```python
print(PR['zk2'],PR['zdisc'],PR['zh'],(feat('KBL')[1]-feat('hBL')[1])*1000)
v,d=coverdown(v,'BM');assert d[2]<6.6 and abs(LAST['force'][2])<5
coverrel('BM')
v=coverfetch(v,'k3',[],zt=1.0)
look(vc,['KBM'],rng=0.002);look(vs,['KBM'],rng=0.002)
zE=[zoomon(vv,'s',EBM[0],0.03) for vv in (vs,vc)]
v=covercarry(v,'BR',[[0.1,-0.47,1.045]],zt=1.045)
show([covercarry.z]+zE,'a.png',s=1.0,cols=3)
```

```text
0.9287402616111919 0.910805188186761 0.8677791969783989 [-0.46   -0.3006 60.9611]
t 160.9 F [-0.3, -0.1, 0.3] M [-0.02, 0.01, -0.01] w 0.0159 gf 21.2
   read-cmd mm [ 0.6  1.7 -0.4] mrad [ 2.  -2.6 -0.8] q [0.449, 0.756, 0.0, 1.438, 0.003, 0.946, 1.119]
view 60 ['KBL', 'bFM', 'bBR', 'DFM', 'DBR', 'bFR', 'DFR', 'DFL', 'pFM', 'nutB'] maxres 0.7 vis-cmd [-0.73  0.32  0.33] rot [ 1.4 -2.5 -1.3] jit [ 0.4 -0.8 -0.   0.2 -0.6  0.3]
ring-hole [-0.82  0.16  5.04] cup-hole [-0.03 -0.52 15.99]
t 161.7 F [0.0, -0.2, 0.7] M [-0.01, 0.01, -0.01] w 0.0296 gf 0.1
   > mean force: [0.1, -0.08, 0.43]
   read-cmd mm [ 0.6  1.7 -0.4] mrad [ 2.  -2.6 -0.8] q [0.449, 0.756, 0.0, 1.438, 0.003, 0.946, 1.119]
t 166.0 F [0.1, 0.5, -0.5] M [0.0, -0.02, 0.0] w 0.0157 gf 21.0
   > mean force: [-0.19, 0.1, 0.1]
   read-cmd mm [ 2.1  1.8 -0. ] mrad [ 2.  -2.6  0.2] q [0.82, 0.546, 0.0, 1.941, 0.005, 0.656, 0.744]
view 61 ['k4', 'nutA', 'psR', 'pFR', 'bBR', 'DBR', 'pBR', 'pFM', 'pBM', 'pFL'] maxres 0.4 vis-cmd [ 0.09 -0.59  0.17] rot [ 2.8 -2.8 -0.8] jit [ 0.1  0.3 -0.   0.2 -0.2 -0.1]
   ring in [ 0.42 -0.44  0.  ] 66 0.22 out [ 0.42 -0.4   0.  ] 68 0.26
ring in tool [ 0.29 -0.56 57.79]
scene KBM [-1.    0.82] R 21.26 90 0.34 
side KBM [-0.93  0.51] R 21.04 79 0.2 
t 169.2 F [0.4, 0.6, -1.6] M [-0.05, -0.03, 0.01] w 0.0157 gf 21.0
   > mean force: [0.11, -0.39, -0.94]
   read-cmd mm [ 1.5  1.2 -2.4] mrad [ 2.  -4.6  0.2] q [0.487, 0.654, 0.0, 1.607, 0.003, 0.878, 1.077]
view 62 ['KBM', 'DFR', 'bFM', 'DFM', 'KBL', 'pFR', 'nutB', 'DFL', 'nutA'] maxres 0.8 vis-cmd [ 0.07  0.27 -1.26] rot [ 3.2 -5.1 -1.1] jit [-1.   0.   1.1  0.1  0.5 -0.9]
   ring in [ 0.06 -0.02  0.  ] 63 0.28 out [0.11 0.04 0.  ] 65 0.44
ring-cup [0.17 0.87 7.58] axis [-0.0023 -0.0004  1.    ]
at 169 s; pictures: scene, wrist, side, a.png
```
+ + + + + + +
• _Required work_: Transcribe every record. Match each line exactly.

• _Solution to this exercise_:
```python
print(PR['zk2'],PR['zdisc'],PR['zh'],(feat('KBL')[1]-feat('hBL')[1])*1000)
v,d=coverdown(v,'BM');assert d[2]<6.6 and abs(LAST['force'][2])<5
coverrel('BM')
v=coverfetch(v,'k3',[],zt=1.0)
look(vc,['KBM'],rng=0.002);look(vs,['KBM'],rng=0.002)
zE=[zoomon(vv,'s',EBM[0],0.03) for vv in (vs,vc)]
v=covercarry(v,'BR',[[0.1,-0.47,1.045]],zt=1.045)
show([covercarry.z]+zE,'a.png',s=1.0,cols=3)
```

```text
0.9287402616111919 0.910805188186761 0.8677791969783989 [-0.46   -0.3006 60.9611]
t 160.9 F [-0.3, -0.1, 0.3] M [-0.02, 0.01, -0.01] w 0.0159 gf 21.2
   read-cmd mm [ 0.6  1.7 -0.4] mrad [ 2.  -2.6 -0.8] q [0.449, 0.756, 0.0, 1.438, 0.003, 0.946, 1.119]
view 60 ['KBL', 'bFM', 'bBR', 'DFM', 'DBR', 'bFR', 'DFR', 'DFL', 'pFM', 'nutB'] maxres 0.7 vis-cmd [-0.73  0.32  0.33] rot [ 1.4 -2.5 -1.3] jit [ 0.4 -0.8 -0.   0.2 -0.6  0.3]
ring-hole [-0.82  0.16  5.04] cup-hole [-0.03 -0.52 15.99]
t 161.7 F [0.0, -0.2, 0.7] M [-0.01, 0.01, -0.01] w 0.0296 gf 0.1
   > mean force: [0.1, -0.08, 0.43]
   read-cmd mm [ 0.6  1.7 -0.4] mrad [ 2.  -2.6 -0.8] q [0.449, 0.756, 0.0, 1.438, 0.003, 0.946, 1.119]
t 166.0 F [0.1, 0.5, -0.5] M [0.0, -0.02, 0.0] w 0.0157 gf 21.0
   > mean force: [-0.19, 0.1, 0.1]
   read-cmd mm [ 2.1  1.8 -0. ] mrad [ 2.  -2.6  0.2] q [0.82, 0.546, 0.0, 1.941, 0.005, 0.656, 0.744]
view 61 ['k4', 'nutA', 'psR', 'pFR', 'bBR', 'DBR', 'pBR', 'pFM', 'pBM', 'pFL'] maxres 0.4 vis-cmd [ 0.09 -0.59  0.17] rot [ 2.8 -2.8 -0.8] jit [ 0.1  0.3 -0.   0.2 -0.2 -0.1]
   ring in [ 0.42 -0.44  0.  ] 66 0.22 out [ 0.42 -0.4   0.  ] 68 0.26
ring in tool [ 0.29 -0.56 57.79]
scene KBM [-1.    0.82] R 21.26 90 0.34 
side KBM [-0.93  0.51] R 21.04 79 0.2 
t 169.2 F [0.4, 0.6, -1.6] M [-0.05, -0.03, 0.01] w 0.0157 gf 21.0
   > mean force: [0.11, -0.39, -0.94]
   read-cmd mm [ 1.5  1.2 -2.4] mrad [ 2.  -4.6  0.2] q [0.487, 0.654, 0.0, 1.607, 0.003, 0.878, 1.077]
view 62 ['KBM', 'DFR', 'bFM', 'DFM', 'KBL', 'pFR', 'nutB', 'DFL', 'nutA'] maxres 0.8 vis-cmd [ 0.07  0.27 -1.26] rot [ 3.2 -5.1 -1.1] jit [-1.   0.   1.1  0.1  0.5 -0.9]
   ring in [ 0.06 -0.02  0.  ] 63 0.28 out [0.11 0.04 0.  ] 65 0.44
ring-cup [0.17 0.87 7.58] axis [-0.0023 -0.0004  1.    ]
at 169 s; pictures: scene, wrist, side, a.png
```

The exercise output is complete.